The columns displayed in the output above are described as follows:

1. FamID: family identification number
2. ID: individual identification number
3. sex: sex identification variable: sex = 0 for males, and sex = 1 females.
4. dadID: identification number of father
5. momID: identification number of mother
6. affected: disease-affection status: affected = TRUE if individual has developed disease, and FALSE otherwise.
7. DA1: paternally inherited allele at the cRV locus: DA1 = 1 if the cRV is inherited, and 0 otherwise.
8. DA2: maternally inherited allele at the cRV locus: DA2 = 1 if the cRV is inherited, and 0 otherwise.
9. birthYr: the individual's birth year.
10. onsetYr: the individual's year of disease onset, when applicable, and NA otherwise.
11. deathYr: the individual's year of death, when applicable, and NA otherwise.
12. RR: the individual's relative-risk of disease.
13. available: availability status: available = TRUE if individual is recalled by the proband, and FALSE if not recalled or a marry-in.
14. Gen: the individual's generation number relative to the eldest pedigree founder. That is, the seed founder will have Gen = 1, his or her offspring will have Gen = 2, etc.
15. proband: a proband identifier: proband = TRUE if the individual is the proband, and FALSE otherwise. In this context, the proband is defined to be the first person known in the pedigree. Presumably, this person is identified at ot near onset of their disease and through this person we learn about the other disease-affected relatives in the pedigree.
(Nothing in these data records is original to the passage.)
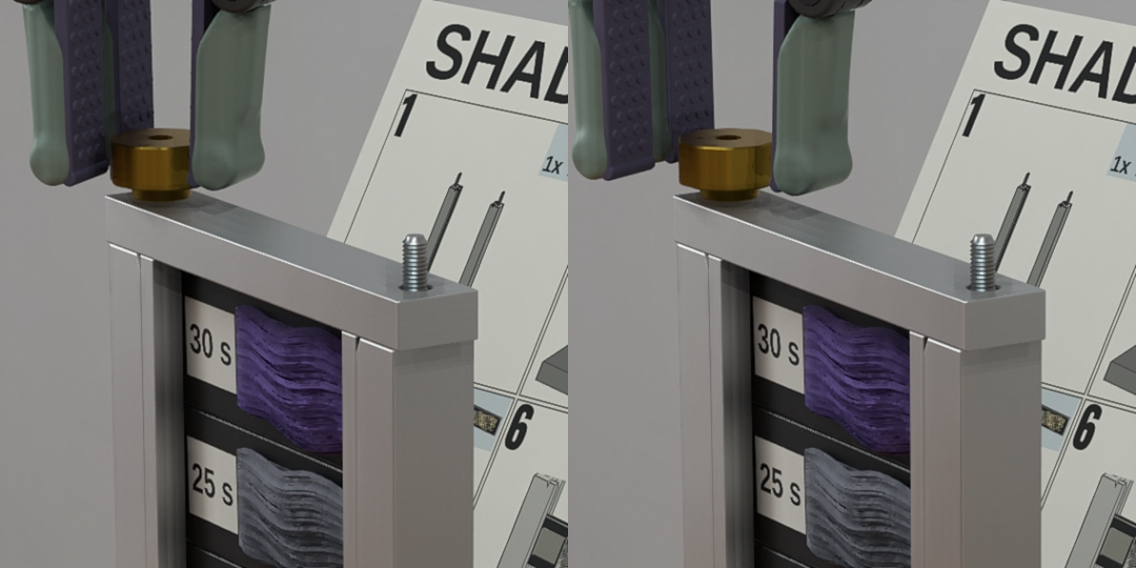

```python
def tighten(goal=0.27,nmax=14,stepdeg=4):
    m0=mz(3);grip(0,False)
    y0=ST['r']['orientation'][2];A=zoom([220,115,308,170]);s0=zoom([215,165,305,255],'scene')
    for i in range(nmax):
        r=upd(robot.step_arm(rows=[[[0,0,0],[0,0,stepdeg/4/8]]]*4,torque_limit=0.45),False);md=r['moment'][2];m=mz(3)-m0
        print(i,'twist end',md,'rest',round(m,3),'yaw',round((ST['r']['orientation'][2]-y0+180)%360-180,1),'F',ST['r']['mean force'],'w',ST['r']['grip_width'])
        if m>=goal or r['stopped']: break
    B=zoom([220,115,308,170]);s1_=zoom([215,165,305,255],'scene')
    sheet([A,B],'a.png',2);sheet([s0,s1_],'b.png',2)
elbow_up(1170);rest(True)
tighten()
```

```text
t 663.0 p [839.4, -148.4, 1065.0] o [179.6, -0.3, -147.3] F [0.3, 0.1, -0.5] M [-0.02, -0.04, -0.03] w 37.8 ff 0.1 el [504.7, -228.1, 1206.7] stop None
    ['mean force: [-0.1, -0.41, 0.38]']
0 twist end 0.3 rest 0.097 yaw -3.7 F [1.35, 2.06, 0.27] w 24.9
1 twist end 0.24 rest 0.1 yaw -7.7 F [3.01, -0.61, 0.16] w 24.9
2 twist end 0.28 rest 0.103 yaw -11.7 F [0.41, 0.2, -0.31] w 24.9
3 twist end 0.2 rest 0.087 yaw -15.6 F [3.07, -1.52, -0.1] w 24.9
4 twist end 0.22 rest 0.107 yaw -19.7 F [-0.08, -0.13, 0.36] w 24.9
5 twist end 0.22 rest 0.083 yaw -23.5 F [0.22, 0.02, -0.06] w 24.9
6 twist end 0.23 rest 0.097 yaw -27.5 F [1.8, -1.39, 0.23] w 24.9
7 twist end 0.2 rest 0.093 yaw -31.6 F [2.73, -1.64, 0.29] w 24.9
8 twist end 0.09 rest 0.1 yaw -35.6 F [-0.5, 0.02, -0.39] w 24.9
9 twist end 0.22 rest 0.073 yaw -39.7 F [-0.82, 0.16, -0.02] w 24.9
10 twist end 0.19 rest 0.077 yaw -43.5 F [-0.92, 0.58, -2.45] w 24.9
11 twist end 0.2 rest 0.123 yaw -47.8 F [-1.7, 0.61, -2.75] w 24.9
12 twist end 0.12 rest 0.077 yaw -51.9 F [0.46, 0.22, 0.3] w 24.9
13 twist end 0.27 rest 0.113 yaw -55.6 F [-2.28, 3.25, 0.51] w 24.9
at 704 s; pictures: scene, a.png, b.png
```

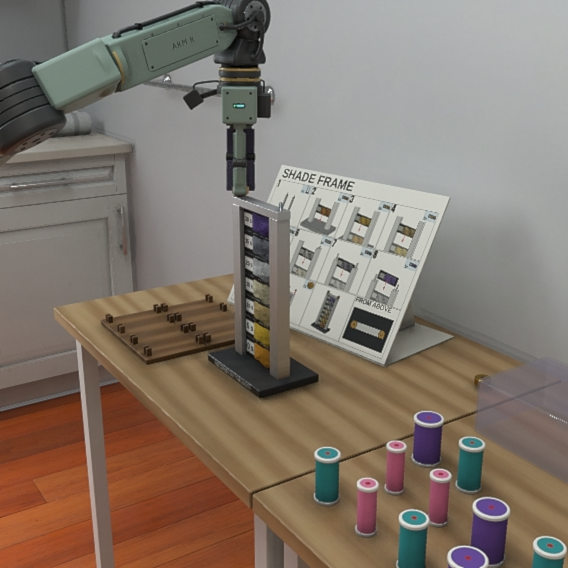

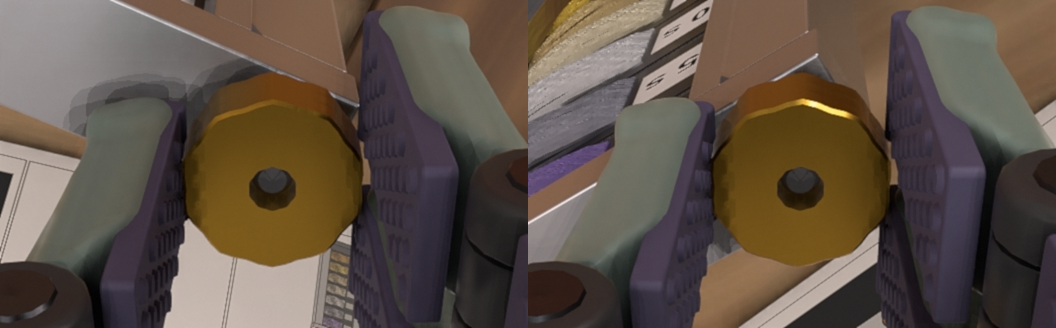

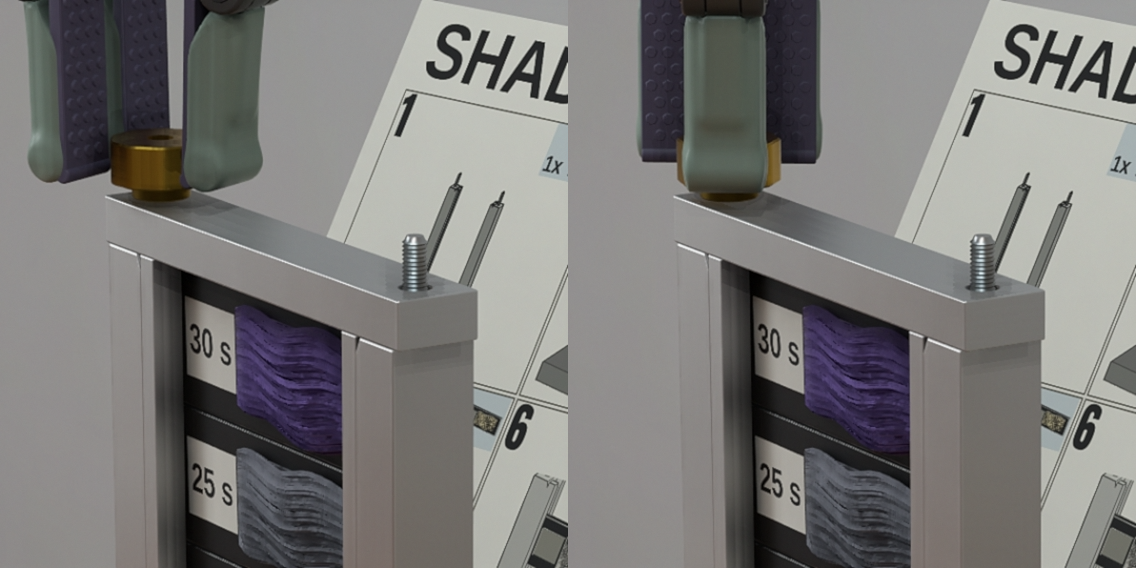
Not all of the variables above are required to simulate SNV data; the required variables are: FamID, ID, sex, dadID, momID, affected, DA1, and DA2. Please note, if DA1 and DA2 are not provided, the pedigree is assumed to be fully-sporadic, i.e. DA1 = DA2 = 0 for all members.

To learn more about simulating ascertained pedigrees with SimRVPedigree please refer to SimRVPedigree's documentation and vignette https://CRAN.R-project.org/package=SimRVPedigree. Additional information regarding the model employed by SimRVPedigree may be found at https://scfbm.biomedcentral.com/articles/10.1186/s13029-018-0069-6.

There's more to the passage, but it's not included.